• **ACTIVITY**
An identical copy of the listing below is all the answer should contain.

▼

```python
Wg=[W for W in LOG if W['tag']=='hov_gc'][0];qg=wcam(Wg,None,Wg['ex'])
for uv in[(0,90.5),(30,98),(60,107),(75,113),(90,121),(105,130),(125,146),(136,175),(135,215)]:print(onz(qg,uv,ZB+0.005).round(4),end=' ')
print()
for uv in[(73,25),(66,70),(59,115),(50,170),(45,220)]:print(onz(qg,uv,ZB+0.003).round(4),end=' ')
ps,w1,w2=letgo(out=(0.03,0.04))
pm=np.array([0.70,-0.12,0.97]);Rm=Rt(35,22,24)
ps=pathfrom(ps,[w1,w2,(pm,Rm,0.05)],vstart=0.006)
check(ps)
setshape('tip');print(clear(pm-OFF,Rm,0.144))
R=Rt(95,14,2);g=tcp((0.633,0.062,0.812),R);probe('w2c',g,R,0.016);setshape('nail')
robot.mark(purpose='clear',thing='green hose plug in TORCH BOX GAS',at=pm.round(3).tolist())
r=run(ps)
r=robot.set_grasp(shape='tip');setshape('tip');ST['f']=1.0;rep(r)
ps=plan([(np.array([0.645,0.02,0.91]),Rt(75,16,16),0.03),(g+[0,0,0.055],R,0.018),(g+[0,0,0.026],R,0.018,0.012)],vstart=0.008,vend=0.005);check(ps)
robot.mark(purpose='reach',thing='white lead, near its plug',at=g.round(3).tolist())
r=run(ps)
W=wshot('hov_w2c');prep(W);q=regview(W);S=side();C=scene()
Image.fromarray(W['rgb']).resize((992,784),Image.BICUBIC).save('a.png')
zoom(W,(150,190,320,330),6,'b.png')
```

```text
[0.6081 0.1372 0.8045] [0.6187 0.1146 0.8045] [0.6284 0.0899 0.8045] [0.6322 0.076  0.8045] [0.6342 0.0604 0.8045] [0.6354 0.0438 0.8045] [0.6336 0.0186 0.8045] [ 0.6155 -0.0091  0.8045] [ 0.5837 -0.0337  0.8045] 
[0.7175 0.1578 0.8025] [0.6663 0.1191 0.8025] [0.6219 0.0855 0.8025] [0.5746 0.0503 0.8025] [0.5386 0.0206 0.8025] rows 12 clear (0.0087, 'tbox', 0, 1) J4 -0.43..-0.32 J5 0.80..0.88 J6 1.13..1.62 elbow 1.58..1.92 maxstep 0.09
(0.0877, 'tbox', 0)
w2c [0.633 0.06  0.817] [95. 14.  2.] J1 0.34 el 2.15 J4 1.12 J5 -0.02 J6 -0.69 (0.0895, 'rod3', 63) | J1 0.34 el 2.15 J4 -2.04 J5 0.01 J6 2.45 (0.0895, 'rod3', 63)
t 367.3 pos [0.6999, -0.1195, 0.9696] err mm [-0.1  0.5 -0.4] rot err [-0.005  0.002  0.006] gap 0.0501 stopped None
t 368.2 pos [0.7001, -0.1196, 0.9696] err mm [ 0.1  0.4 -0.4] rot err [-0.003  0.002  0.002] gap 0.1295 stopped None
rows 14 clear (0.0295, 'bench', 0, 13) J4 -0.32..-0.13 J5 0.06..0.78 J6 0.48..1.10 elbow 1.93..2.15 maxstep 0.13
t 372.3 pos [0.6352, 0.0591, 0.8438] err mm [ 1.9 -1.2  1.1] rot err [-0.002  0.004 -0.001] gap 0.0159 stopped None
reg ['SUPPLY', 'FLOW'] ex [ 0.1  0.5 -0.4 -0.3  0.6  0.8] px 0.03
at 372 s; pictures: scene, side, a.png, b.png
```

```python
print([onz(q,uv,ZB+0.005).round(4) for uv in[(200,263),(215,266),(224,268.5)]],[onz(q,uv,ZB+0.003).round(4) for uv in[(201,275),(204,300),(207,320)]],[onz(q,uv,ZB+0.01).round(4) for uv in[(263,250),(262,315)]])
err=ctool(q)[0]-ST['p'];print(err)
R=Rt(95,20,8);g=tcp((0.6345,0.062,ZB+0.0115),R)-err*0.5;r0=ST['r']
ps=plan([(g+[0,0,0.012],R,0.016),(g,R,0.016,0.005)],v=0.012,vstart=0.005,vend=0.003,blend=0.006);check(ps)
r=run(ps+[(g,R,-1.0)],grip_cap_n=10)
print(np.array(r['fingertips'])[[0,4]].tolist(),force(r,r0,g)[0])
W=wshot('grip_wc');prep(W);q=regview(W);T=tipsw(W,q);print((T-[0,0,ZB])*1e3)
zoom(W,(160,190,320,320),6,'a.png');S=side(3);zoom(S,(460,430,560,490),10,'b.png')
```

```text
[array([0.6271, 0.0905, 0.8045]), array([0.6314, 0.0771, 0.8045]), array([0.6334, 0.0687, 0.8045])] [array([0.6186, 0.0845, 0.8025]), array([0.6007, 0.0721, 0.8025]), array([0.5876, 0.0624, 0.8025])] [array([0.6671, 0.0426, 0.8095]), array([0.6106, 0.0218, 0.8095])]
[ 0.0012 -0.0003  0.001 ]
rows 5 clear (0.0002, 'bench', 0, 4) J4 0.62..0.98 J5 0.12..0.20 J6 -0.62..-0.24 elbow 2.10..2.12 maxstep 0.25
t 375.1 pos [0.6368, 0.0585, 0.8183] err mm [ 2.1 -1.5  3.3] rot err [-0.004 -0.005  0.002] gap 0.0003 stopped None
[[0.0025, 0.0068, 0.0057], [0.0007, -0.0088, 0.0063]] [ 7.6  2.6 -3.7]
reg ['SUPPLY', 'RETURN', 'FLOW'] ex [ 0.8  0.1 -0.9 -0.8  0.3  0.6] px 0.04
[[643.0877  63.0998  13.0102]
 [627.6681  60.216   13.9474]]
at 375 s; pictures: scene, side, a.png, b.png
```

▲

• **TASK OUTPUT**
```python
Wg=[W for W in LOG if W['tag']=='hov_gc'][0];qg=wcam(Wg,None,Wg['ex'])
for uv in[(0,90.5),(30,98),(60,107),(75,113),(90,121),(105,130),(125,146),(136,175),(135,215)]:print(onz(qg,uv,ZB+0.005).round(4),end=' ')
print()
for uv in[(73,25),(66,70),(59,115),(50,170),(45,220)]:print(onz(qg,uv,ZB+0.003).round(4),end=' ')
ps,w1,w2=letgo(out=(0.03,0.04))
pm=np.array([0.70,-0.12,0.97]);Rm=Rt(35,22,24)
ps=pathfrom(ps,[w1,w2,(pm,Rm,0.05)],vstart=0.006)
check(ps)
setshape('tip');print(clear(pm-OFF,Rm,0.144))
R=Rt(95,14,2);g=tcp((0.633,0.062,0.812),R);probe('w2c',g,R,0.016);setshape('nail')
robot.mark(purpose='clear',thing='green hose plug in TORCH BOX GAS',at=pm.round(3).tolist())
r=run(ps)
r=robot.set_grasp(shape='tip');setshape('tip');ST['f']=1.0;rep(r)
ps=plan([(np.array([0.645,0.02,0.91]),Rt(75,16,16),0.03),(g+[0,0,0.055],R,0.018),(g+[0,0,0.026],R,0.018,0.012)],vstart=0.008,vend=0.005);check(ps)
robot.mark(purpose='reach',thing='white lead, near its plug',at=g.round(3).tolist())
r=run(ps)
W=wshot('hov_w2c');prep(W);q=regview(W);S=side();C=scene()
Image.fromarray(W['rgb']).resize((992,784),Image.BICUBIC).save('a.png')
zoom(W,(150,190,320,330),6,'b.png')
```

```text
[0.6081 0.1372 0.8045] [0.6187 0.1146 0.8045] [0.6284 0.0899 0.8045] [0.6322 0.076  0.8045] [0.6342 0.0604 0.8045] [0.6354 0.0438 0.8045] [0.6336 0.0186 0.8045] [ 0.6155 -0.0091  0.8045] [ 0.5837 -0.0337  0.8045] 
[0.7175 0.1578 0.8025] [0.6663 0.1191 0.8025] [0.6219 0.0855 0.8025] [0.5746 0.0503 0.8025] [0.5386 0.0206 0.8025] rows 12 clear (0.0087, 'tbox', 0, 1) J4 -0.43..-0.32 J5 0.80..0.88 J6 1.13..1.62 elbow 1.58..1.92 maxstep 0.09
(0.0877, 'tbox', 0)
w2c [0.633 0.06  0.817] [95. 14.  2.] J1 0.34 el 2.15 J4 1.12 J5 -0.02 J6 -0.69 (0.0895, 'rod3', 63) | J1 0.34 el 2.15 J4 -2.04 J5 0.01 J6 2.45 (0.0895, 'rod3', 63)
t 367.3 pos [0.6999, -0.1195, 0.9696] err mm [-0.1  0.5 -0.4] rot err [-0.005  0.002  0.006] gap 0.0501 stopped None
t 368.2 pos [0.7001, -0.1196, 0.9696] err mm [ 0.1  0.4 -0.4] rot err [-0.003  0.002  0.002] gap 0.1295 stopped None
rows 14 clear (0.0295, 'bench', 0, 13) J4 -0.32..-0.13 J5 0.06..0.78 J6 0.48..1.10 elbow 1.93..2.15 maxstep 0.13
t 372.3 pos [0.6352, 0.0591, 0.8438] err mm [ 1.9 -1.2  1.1] rot err [-0.002  0.004 -0.001] gap 0.0159 stopped None
reg ['SUPPLY', 'FLOW'] ex [ 0.1  0.5 -0.4 -0.3  0.6  0.8] px 0.03
at 372 s; pictures: scene, side, a.png, b.png
```

```python
print([onz(q,uv,ZB+0.005).round(4) for uv in[(200,263),(215,266),(224,268.5)]],[onz(q,uv,ZB+0.003).round(4) for uv in[(201,275),(204,300),(207,320)]],[onz(q,uv,ZB+0.01).round(4) for uv in[(263,250),(262,315)]])
err=ctool(q)[0]-ST['p'];print(err)
R=Rt(95,20,8);g=tcp((0.6345,0.062,ZB+0.0115),R)-err*0.5;r0=ST['r']
ps=plan([(g+[0,0,0.012],R,0.016),(g,R,0.016,0.005)],v=0.012,vstart=0.005,vend=0.003,blend=0.006);check(ps)
r=run(ps+[(g,R,-1.0)],grip_cap_n=10)
print(np.array(r['fingertips'])[[0,4]].tolist(),force(r,r0,g)[0])
W=wshot('grip_wc');prep(W);q=regview(W);T=tipsw(W,q);print((T-[0,0,ZB])*1e3)
zoom(W,(160,190,320,320),6,'a.png');S=side(3);zoom(S,(460,430,560,490),10,'b.png')
```

```text
[array([0.6271, 0.0905, 0.8045]), array([0.6314, 0.0771, 0.8045]), array([0.6334, 0.0687, 0.8045])] [array([0.6186, 0.0845, 0.8025]), array([0.6007, 0.0721, 0.8025]), array([0.5876, 0.0624, 0.8025])] [array([0.6671, 0.0426, 0.8095]), array([0.6106, 0.0218, 0.8095])]
[ 0.0012 -0.0003  0.001 ]
rows 5 clear (0.0002, 'bench', 0, 4) J4 0.62..0.98 J5 0.12..0.20 J6 -0.62..-0.24 elbow 2.10..2.12 maxstep 0.25
t 375.1 pos [0.6368, 0.0585, 0.8183] err mm [ 2.1 -1.5  3.3] rot err [-0.004 -0.005  0.002] gap 0.0003 stopped None
[[0.0025, 0.0068, 0.0057], [0.0007, -0.0088, 0.0063]] [ 7.6  2.6 -3.7]
reg ['SUPPLY', 'RETURN', 'FLOW'] ex [ 0.8  0.1 -0.9 -0.8  0.3  0.6] px 0.04
[[643.0877  63.0998  13.0102]
 [627.6681  60.216   13.9474]]
at 375 s; pictures: scene, side, a.png, b.png
```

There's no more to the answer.